Gokul Ravi earns Innovation Award in ICCAD Quantum Computing for Drug Discovery Challenge

Prof. Ravi and his coauthors won the award for their development of CAFQA, which uses classical simulation to bootstrap variational quantum algorithms, enabling more accurate ground state energy estimation.
Prof. Gokul Ravi
Prof. Gokul Ravi

Prof. Gokul Ravi and his coauthors have received the Innovation Award in the first-ever Quantum Computing for Drug Discovery Challenge at the 2023 IEEE/ACM International Conference on Computer-Aided Design (ICCAD). The team was recognized for their exceptional work on the extension of classical computing techniques to variational quantum algorithms, as described in their paper “CAFQA: A Classical Simulation Bootstrap for Variational Quantum Algorithms.”

ICCAD, taking place October 29-November 2 in San Francisco, CA, is the leading global conference for computer-aided design. It aims to promote the advancement of the field and related technology by providing a forum for professionals to share new ideas and research topics.

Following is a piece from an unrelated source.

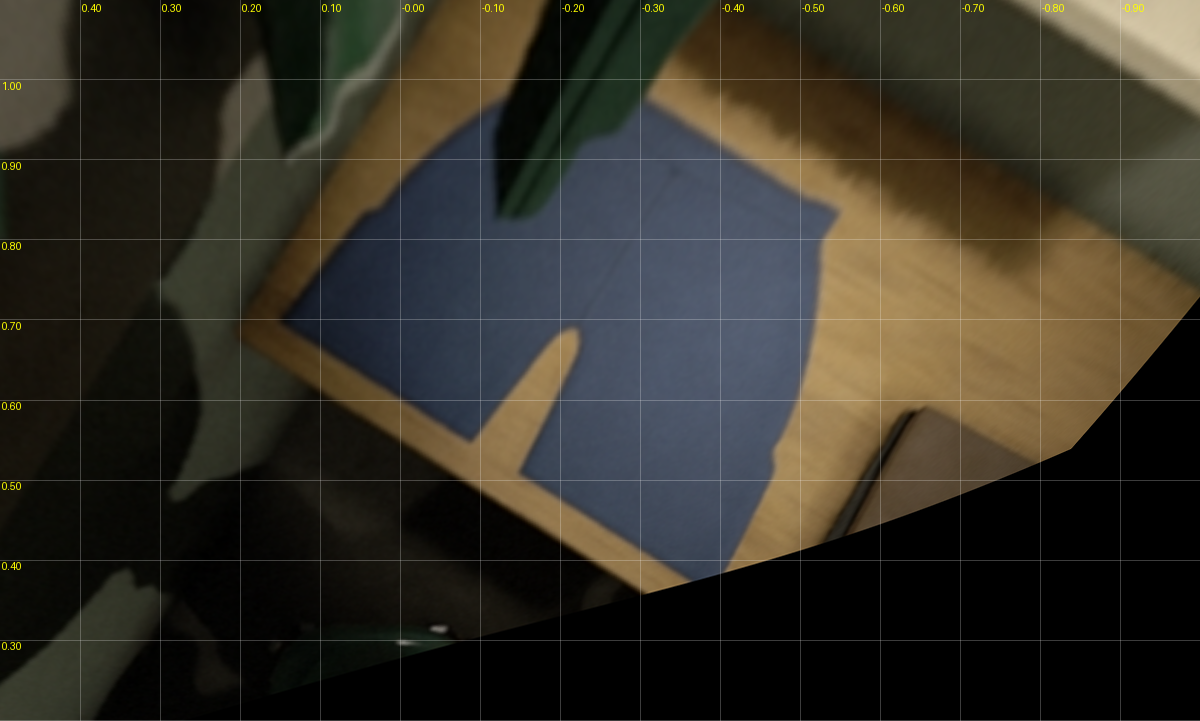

This year was the first iteration of the ICCAD Quantum Computing for Drug Discovery Challenge, a multi-month competition that tasks researchers with addressing drug discovery-related problems that require quantum algorithms. The challenge is open to teams across the world; this year, 73 teams from 12 different countries competed, and just one was selected to receive the Innovation Award.

The winning solution developed by Ravi and his coauthors is CAFQA, a Clifford Ansatz For Quantum Accuracy, a classical computing method that bootstraps variational quantum algorithms in order to more accurately estimate the ground state energy of molecules. Quantum computing is essential in drug discovery and molecular chemistry more broadly, as it allows researchers to study and understand molecules at the most fundamental level, where quantum mechanical properties can be observed. 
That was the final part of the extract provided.